Découvrez les biais de genre de l’intelligence artificielle (IA) avec Marina Andrieu, fondatrice de WIDE (Women in Digital Empowerment).

January 18, 2023

Mme Andrieu, vous vous engagez avec votre organisation WIDE depuis 2014 à encourager l’accès des femmes à plus d’opportunités dans le domaine du digital. Quelle est la situation actuelle, particulièrement  avec l’émergence de plus en plus d’opportunités liées à l’intelligence artificielle (IA) ?

Nous accompagnons des filles et des femmes dans leur évolution digitale depuis presque dix ans avec, entre autres, des évènements de networking. L’informatique reste l’un des secteurs dans lesquels la sous-représentation de femmes est indéniable. On en parle depuis des années et de plus en plus d’initiatives sont créées pour pallier la problématique, mais la situation sur le marché ne s’améliore pas au rythme espéré et nécessaire. Après tout, il s’agit de métiers très porteurs et très demandés, avoir plus de femmes actives serait un vrai atout. Malheureusement, même la progression du nombre de filles dans les filières informatiques dans les écoles n’est pas assez significative pour prédire un changement à moyen terme. Il y a donc lieu de remettre en question le chemin qui amène les filles vers leur choix de carrière. Ce qui est observable, c’est tout simplement que plus les professions sont techniques, moins les femmes s’y engagent. L’IA étant extrêmement technique, le manque de chercheuses et de techniciennes dans tous les domaines qui y sont liés n’est donc en soi qu’une conséquence logique.

Derrière ce fait se cache néanmoins un danger qui est souvent sous-estimé : les biais de genre de l’IA. Les nouvelles technologies sont créées en grande majorité par des hommes. L’IA reproduisant l’intelligence humaine, elle reproduit aussi ses biais. Si ceux qui programment les algorithmes sont majoritairement des hommes, il y a un fort risque qu’ils y incorporent leurs visions et valeurs. Si cela est assez naturel et ne présuppose aucune malveillance, ce n’est néanmoins pas représentatif de l’entièreté de la population.

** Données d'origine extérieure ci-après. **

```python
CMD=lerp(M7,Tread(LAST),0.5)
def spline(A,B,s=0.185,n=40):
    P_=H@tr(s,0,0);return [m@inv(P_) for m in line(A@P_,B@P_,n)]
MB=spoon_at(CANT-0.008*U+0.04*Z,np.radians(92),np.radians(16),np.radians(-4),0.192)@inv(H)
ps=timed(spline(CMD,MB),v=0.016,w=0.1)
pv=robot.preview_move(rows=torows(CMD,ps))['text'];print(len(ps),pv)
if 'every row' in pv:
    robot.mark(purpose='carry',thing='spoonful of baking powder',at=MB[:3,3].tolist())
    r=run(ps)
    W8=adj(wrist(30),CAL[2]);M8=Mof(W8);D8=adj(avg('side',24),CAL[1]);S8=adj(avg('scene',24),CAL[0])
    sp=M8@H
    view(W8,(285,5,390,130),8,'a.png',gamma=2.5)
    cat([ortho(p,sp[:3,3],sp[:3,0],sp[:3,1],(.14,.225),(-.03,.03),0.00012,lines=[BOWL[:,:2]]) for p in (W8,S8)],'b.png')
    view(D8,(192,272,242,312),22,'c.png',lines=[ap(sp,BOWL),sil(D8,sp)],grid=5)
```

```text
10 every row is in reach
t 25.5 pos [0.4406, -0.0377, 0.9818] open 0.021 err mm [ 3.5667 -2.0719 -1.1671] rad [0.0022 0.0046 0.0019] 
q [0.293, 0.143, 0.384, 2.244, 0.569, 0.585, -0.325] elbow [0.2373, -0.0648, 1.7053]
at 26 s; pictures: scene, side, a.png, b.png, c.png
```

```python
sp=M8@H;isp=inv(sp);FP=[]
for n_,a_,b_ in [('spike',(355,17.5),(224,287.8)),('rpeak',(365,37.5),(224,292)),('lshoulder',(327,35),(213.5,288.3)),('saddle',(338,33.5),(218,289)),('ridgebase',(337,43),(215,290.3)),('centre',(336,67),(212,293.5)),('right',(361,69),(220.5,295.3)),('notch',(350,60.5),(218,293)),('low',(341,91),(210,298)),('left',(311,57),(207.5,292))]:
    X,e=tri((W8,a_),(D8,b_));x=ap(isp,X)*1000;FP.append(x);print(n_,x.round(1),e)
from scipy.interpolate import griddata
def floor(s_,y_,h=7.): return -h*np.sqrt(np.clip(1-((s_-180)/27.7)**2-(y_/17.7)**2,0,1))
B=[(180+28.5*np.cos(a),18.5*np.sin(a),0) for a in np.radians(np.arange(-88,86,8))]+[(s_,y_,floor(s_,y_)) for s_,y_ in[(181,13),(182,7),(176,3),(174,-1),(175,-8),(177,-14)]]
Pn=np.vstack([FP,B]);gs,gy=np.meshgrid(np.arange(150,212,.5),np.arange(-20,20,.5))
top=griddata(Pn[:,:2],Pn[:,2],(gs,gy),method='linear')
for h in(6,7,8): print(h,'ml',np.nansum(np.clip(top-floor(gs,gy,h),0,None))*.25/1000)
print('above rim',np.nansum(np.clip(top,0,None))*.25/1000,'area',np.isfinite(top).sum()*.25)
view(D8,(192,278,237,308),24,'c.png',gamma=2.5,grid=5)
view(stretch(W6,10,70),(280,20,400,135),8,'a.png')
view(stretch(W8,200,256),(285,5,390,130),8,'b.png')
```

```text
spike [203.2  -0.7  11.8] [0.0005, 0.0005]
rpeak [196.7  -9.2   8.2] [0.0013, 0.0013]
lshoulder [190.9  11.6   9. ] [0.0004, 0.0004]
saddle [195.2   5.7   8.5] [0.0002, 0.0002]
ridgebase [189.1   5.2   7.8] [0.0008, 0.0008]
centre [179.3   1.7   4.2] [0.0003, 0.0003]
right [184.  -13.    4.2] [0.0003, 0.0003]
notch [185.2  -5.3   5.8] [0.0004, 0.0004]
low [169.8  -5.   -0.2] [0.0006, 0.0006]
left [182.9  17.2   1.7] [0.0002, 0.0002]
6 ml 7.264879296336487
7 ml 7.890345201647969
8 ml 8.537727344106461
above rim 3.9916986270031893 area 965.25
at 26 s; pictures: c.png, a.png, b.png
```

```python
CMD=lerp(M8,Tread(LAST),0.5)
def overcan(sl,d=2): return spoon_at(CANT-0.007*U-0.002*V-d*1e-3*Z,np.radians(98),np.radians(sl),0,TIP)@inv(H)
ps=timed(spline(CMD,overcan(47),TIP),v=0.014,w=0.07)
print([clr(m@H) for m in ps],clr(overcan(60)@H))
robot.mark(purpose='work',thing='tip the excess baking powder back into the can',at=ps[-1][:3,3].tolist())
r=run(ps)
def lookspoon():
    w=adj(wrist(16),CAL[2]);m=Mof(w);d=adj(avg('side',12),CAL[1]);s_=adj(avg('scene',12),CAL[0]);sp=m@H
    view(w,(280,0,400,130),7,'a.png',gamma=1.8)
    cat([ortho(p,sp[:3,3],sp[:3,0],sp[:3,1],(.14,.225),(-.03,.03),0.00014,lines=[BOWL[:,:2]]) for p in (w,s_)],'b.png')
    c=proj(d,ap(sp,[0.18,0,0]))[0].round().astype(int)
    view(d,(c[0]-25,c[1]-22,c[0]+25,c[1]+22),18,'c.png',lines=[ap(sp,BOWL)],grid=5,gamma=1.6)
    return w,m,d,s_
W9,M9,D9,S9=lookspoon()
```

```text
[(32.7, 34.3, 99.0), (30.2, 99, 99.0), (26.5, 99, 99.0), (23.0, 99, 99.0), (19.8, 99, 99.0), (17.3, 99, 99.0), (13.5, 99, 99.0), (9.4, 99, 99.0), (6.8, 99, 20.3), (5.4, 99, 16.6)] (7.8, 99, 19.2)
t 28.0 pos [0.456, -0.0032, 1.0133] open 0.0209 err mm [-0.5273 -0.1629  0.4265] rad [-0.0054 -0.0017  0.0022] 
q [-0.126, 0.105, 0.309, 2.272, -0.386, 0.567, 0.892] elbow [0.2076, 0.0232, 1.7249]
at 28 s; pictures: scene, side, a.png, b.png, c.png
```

Un homme ne réfléchira et donc ne codera jamais de la même façon qu’une femme, et vice-versa d’ailleurs.

 

Comment fonctionnent ces biais de genre dans l’IA et quelles en sont les conséquences concrètes ?

Il y a eu plusieurs cas concrets ou cela a pu poser problème. Des problèmes qui vont au-delà de la question du genre et qui touchent la diversité au sens large du mot. Prenons la cas concret de la reconnaissance faciale des caméras où certaines origines ethniques ne sont que difficilement reconnaissables. Cela prouve que la programmation de la machine n’est pas universelle et que son analyse peut être interprétée comme non neutre. Dans la conception et dans la programmation de ces outils, il est très important d’impliquer les personnes à même de renseigner les bons critères aidant à déterminer les facteurs identifiants.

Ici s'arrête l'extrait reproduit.